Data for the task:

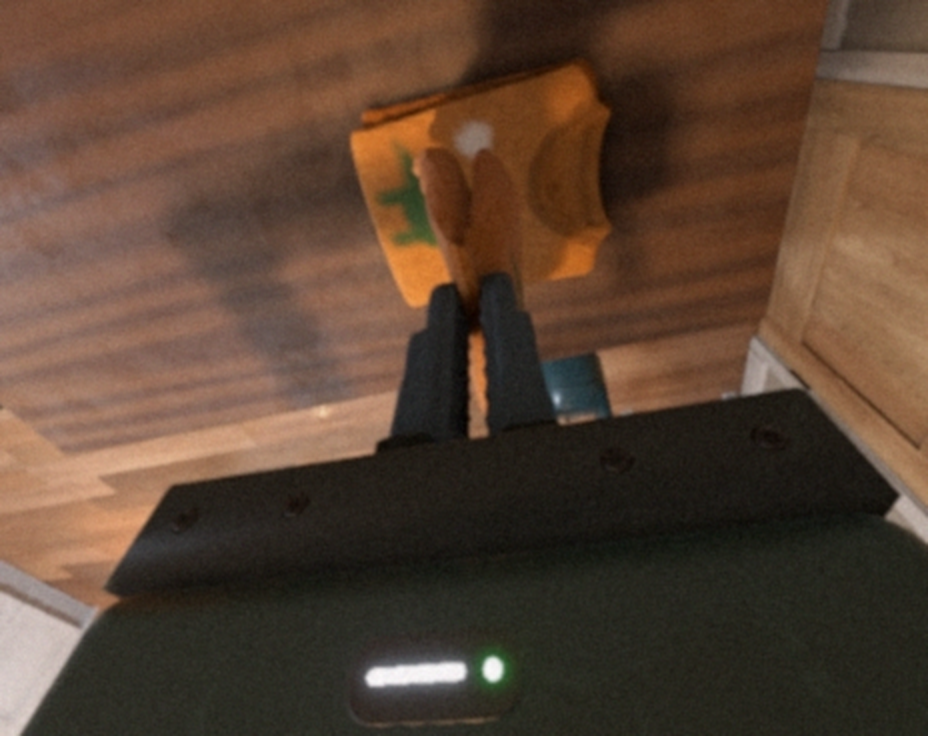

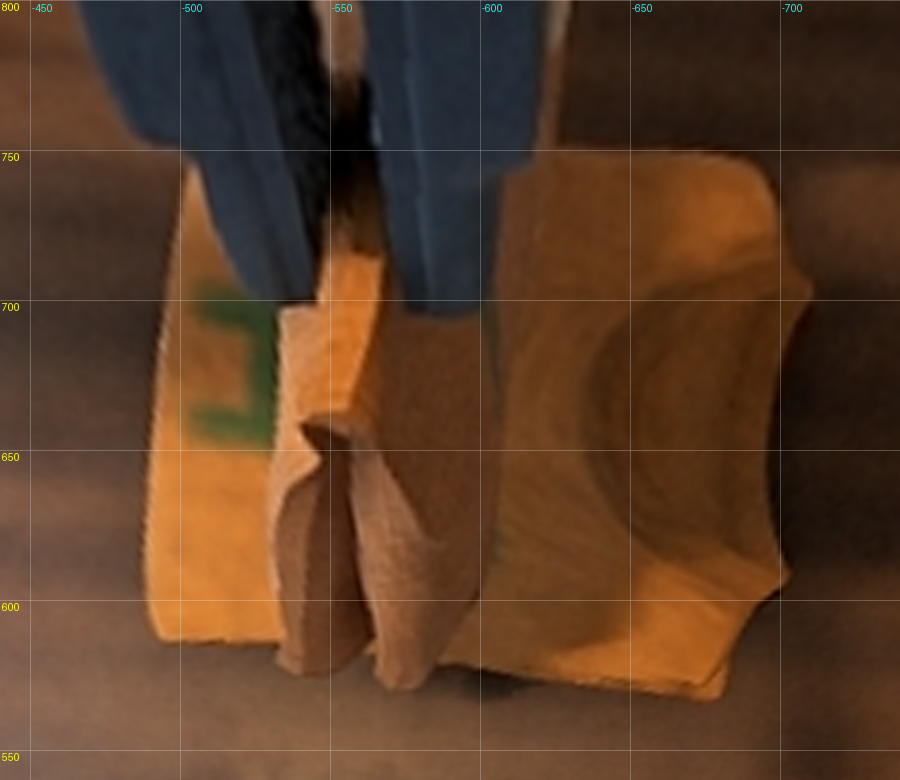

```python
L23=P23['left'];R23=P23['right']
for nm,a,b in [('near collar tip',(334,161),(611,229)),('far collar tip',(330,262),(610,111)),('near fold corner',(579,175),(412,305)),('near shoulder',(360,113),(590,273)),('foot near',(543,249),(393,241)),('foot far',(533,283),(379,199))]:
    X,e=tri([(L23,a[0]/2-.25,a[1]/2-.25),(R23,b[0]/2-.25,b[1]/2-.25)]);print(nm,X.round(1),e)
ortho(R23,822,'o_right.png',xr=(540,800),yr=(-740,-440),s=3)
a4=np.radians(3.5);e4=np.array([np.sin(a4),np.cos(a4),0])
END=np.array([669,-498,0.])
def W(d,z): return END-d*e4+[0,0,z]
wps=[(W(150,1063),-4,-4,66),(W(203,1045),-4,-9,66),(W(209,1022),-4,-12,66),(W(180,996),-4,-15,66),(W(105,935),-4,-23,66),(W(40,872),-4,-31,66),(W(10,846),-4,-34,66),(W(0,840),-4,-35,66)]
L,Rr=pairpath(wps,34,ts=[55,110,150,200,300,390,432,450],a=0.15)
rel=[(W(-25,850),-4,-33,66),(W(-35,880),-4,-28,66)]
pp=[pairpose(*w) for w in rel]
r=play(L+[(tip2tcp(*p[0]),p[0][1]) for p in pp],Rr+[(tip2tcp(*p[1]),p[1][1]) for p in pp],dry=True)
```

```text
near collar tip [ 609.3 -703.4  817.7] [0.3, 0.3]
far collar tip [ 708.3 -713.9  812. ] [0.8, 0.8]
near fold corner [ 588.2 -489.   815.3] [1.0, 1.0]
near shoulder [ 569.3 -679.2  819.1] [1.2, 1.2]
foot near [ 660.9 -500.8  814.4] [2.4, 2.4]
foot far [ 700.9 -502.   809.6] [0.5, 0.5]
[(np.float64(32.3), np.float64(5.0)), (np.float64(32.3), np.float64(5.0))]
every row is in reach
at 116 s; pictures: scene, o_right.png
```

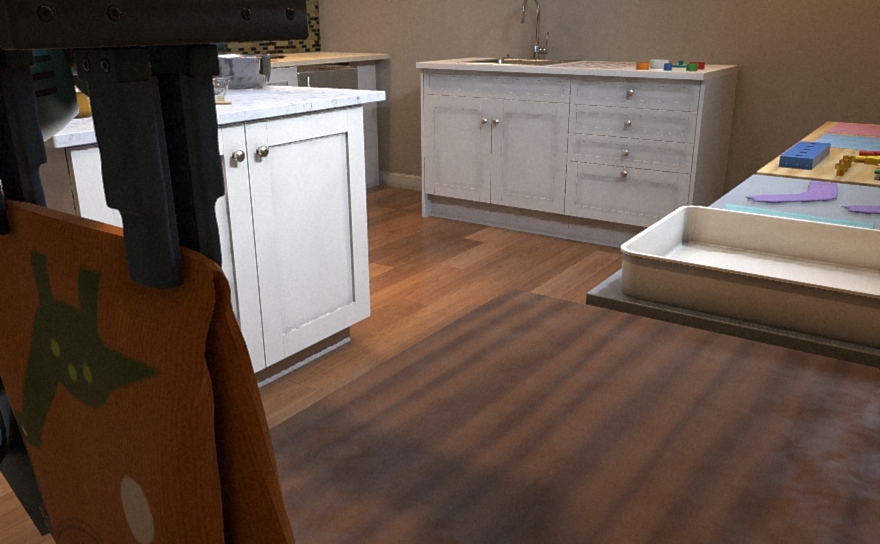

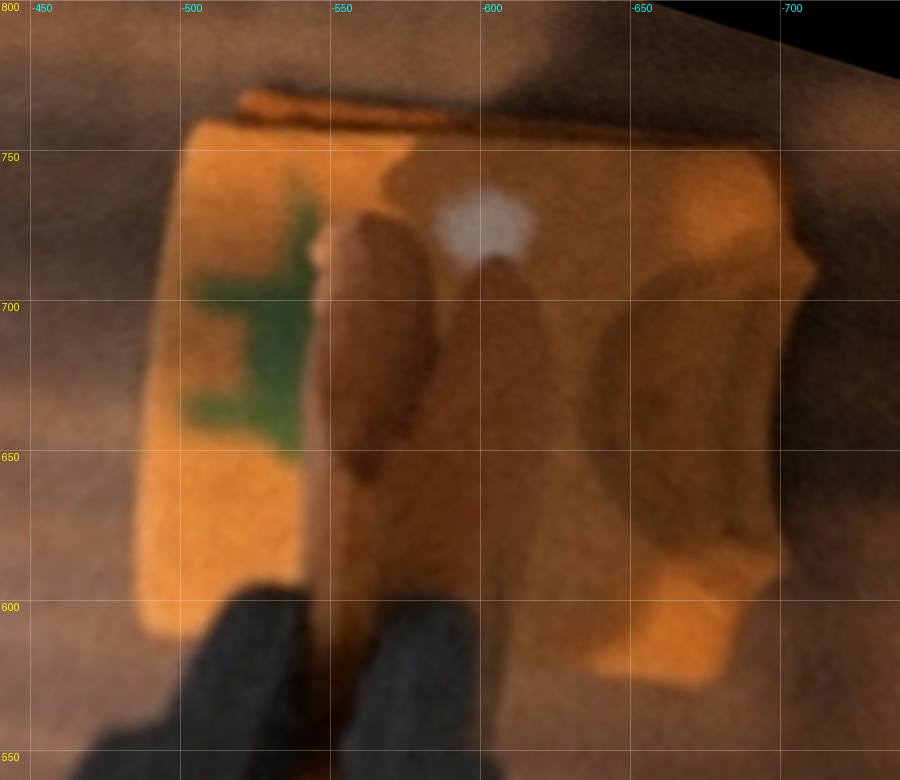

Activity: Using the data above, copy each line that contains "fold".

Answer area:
for nm,a,b in [('near collar tip',(334,161),(611,229)),('far collar tip',(330,262),(610,111)),('near fold corner',(579,175),(412,305)),('near shoulder',(360,113),(590,273)),('foot near',(543,249),(393,241)),('foot far',(533,283),(379,199))]:
near fold corner [ 588.2 -489.   815.3] [1.0, 1.0]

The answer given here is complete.